うちはら香乃『異界譚里見八犬伝 序章』 確かに知っている、初めて目にする八犬伝

 「八犬伝」という物語の面白さの一つは、はるか昔に完結している、既に完成された物語である一方で、現在進行形で新たなバリエーションが生み出されていることではないでしょうか。その一つ、朝日小学生新聞で連載中のオールカラー漫画の序章部分が、このたびKindle化されたのでご紹介します。

 はるか昔の日本、大塚村――そこに両親と暮らす犬塚信乃は、血気盛んな性格ながら、母の言いつけで女物の着物を着せられている少年。
 そんな自分の境遇に不満を抱く信乃は、ある日、父の秘蔵の刀を持ち出して村長・蟇六の屋敷を襲撃した山犬たちの群れと戦い、左腕に傷を負いながらも蟇六の娘・浜路を助けることになります。

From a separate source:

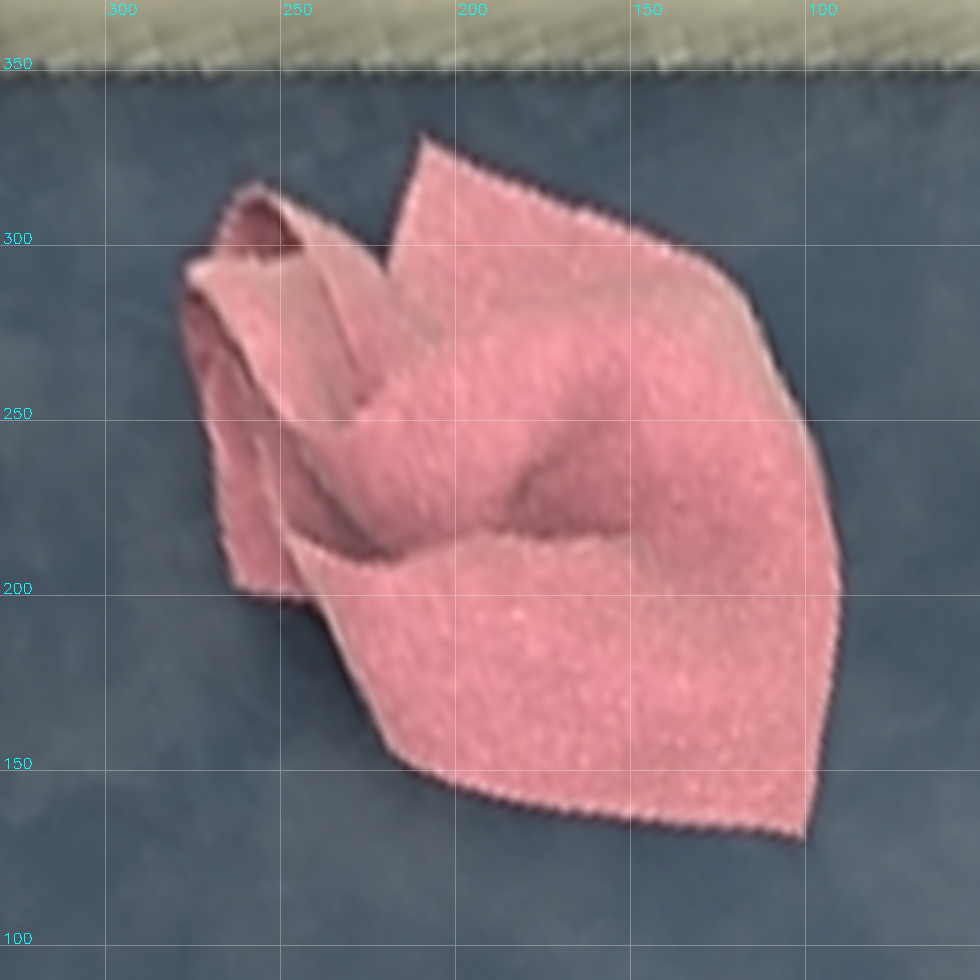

 それがきっかけで、蟇六の召使でクールな少年・荘助と親しくなり、共に武術の稽古をするようになった信乃。父からも刀――村雨を託され、そして普通の格好をするようになった彼は、荘助とともに、蟇六が率いる山犬のすみかの討伐隊に加わることになります。
 そこで、山犬に襲われていた一人の美女を見つけた信乃たちですが……


 そんな本作は、50ページ弱の、長めの短編といった分量の作品。このあらすじでわかるように、内容的には信乃の子供時代を描いているのですが――面白いのは、「八犬伝」がリライトされる際には過去の物語として流されがちなこの部分を、原典の印象的な要素は押さえつつ、オリジナルの要素を交えて再構成していることであります。

 これによって本作は、「八犬伝」をよく知る読者にとっては、確かに知っているけれども、それでいて初めて目にする物語として成立しているといえるでしょう。(正直なところ、手束が普通に信乃の母親をしている物語は、初めて見たように思います)
 もちろん、八犬伝を知らない、本作で初めて触れる読者――本作の本来の想定読者層である子供たちにとっても、コミカルな味付け濃いめで描かれた本作は、ユニークなファンタジーとして楽しめるのではないでしょうか。

 もちろん、そのテイストや絵柄、あるいはファンタジーとして大きく原典をアレンジした部分について、真面目な向きは違和感を感じられるかもしれません。
 しかし、冒頭に述べたようで、完成されているようで、無数の変化を遂げてきた、そして変化を続けているのが「八犬伝」という物語であります。

 本作はその最新の一つとして楽しめる――何よりも原典の骨格をしっかりと把握した上で描かれているのがわかる――物語であると、私は感じました。
(もっとも、「八犬伝」に関してはかなり甘々な私の感覚ではありますが……)


 連載の方は不定期ながら既に5章――朝日小学生新聞のサイト等を見たところでは、五人の犬士が集結した辺りの様子――まで進んでおり、今後も順次、電子書籍化されるとのこと。
 「八犬伝」好きとしては、この先の展開も大いに楽しみなところなのです。